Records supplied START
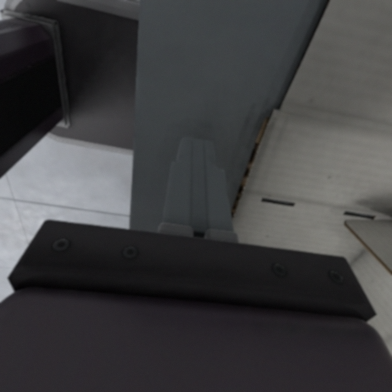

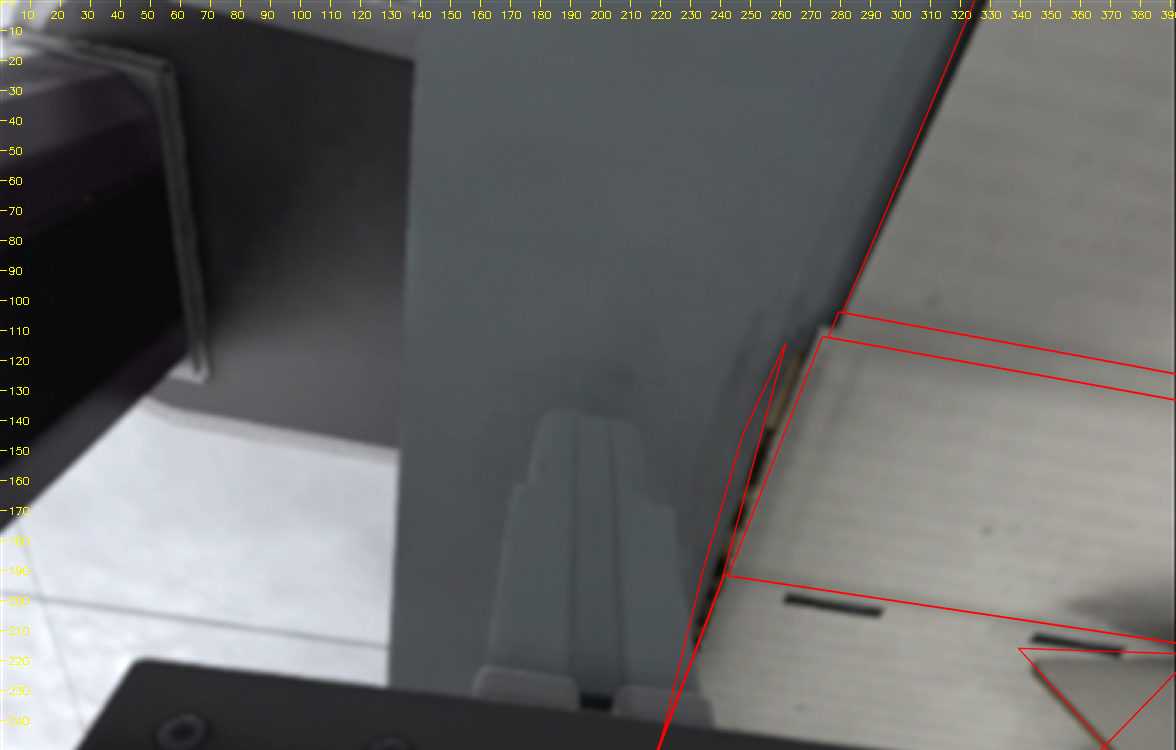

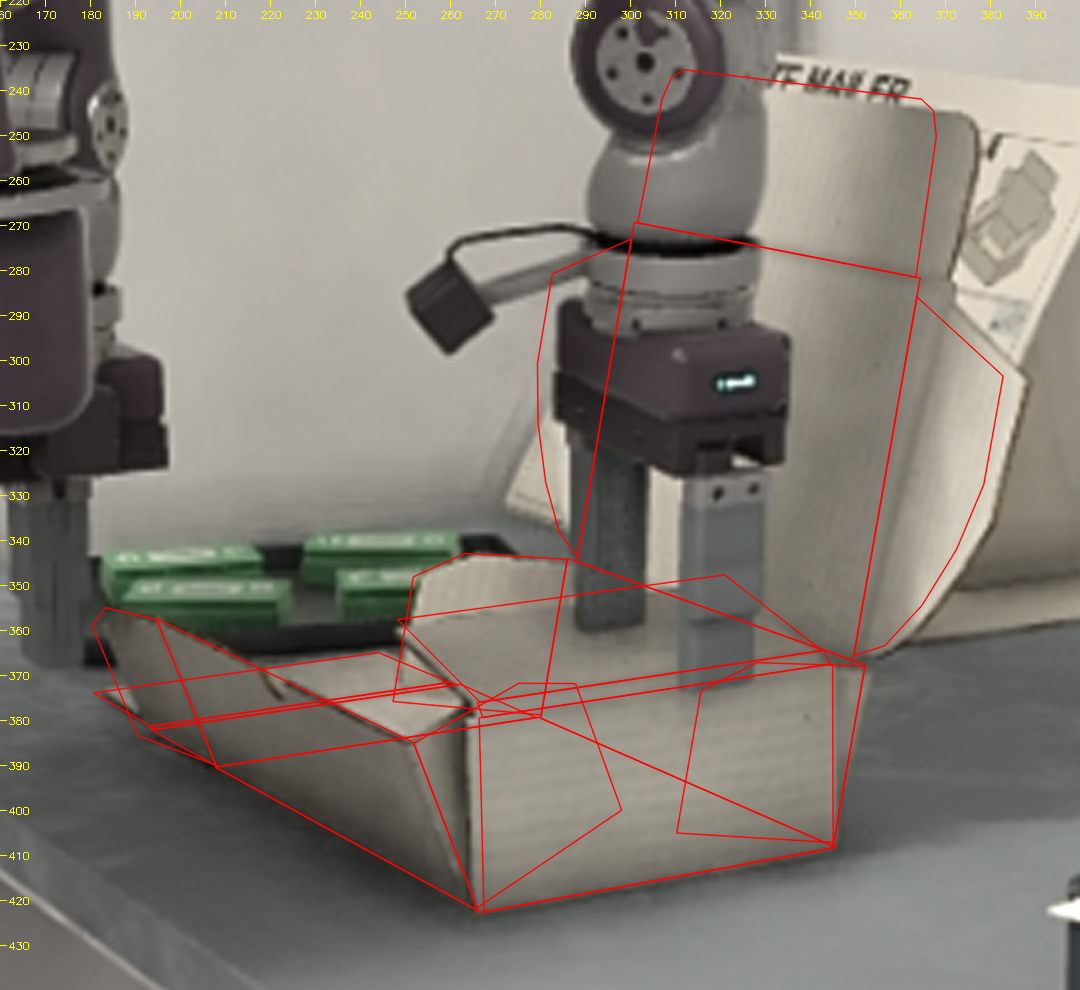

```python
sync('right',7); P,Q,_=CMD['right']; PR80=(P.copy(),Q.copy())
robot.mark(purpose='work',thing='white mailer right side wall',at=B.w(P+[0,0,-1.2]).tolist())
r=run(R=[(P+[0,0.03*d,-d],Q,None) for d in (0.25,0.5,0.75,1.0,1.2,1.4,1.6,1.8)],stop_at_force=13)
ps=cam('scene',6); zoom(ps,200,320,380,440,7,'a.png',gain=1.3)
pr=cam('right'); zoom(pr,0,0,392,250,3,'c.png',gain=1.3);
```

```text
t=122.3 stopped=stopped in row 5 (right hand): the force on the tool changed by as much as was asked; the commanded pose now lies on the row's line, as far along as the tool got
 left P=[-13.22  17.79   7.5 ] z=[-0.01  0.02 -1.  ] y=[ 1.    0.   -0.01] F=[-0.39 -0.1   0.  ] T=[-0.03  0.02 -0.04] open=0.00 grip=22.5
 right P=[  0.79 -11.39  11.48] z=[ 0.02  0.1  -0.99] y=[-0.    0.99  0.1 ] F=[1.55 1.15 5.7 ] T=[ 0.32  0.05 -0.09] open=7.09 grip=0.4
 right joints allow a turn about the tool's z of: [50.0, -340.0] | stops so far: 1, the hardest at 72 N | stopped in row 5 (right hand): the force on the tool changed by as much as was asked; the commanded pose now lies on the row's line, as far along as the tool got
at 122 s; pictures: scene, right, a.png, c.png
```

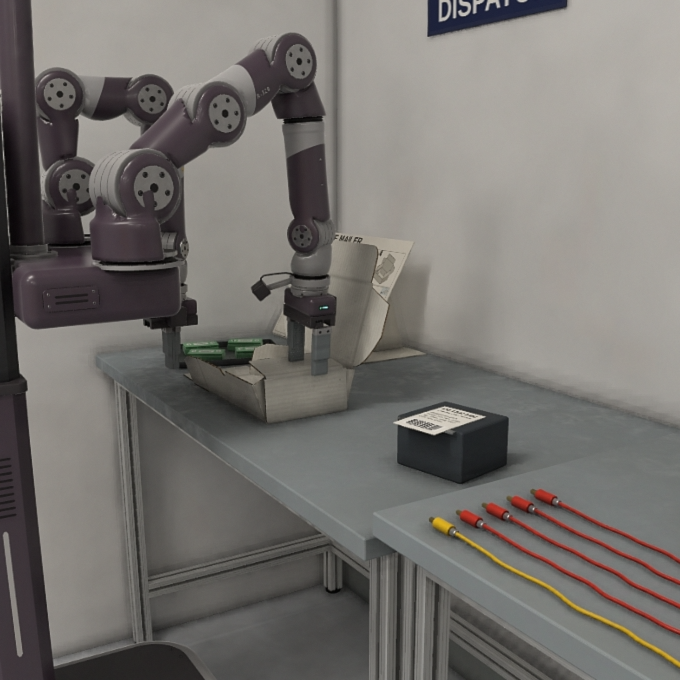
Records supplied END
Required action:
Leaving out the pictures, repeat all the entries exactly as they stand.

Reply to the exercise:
```python
sync('right',7); P,Q,_=CMD['right']; PR80=(P.copy(),Q.copy())
robot.mark(purpose='work',thing='white mailer right side wall',at=B.w(P+[0,0,-1.2]).tolist())
r=run(R=[(P+[0,0.03*d,-d],Q,None) for d in (0.25,0.5,0.75,1.0,1.2,1.4,1.6,1.8)],stop_at_force=13)
ps=cam('scene',6); zoom(ps,200,320,380,440,7,'a.png',gain=1.3)
pr=cam('right'); zoom(pr,0,0,392,250,3,'c.png',gain=1.3);
```

```text
t=122.3 stopped=stopped in row 5 (right hand): the force on the tool changed by as much as was asked; the commanded pose now lies on the row's line, as far along as the tool got
 left P=[-13.22  17.79   7.5 ] z=[-0.01  0.02 -1.  ] y=[ 1.    0.   -0.01] F=[-0.39 -0.1   0.  ] T=[-0.03  0.02 -0.04] open=0.00 grip=22.5
 right P=[  0.79 -11.39  11.48] z=[ 0.02  0.1  -0.99] y=[-0.    0.99  0.1 ] F=[1.55 1.15 5.7 ] T=[ 0.32  0.05 -0.09] open=7.09 grip=0.4
 right joints allow a turn about the tool's z of: [50.0, -340.0] | stops so far: 1, the hardest at 72 N | stopped in row 5 (right hand): the force on the tool changed by as much as was asked; the commanded pose now lies on the row's line, as far along as the tool got
at 122 s; pictures: scene, right, a.png, c.png
```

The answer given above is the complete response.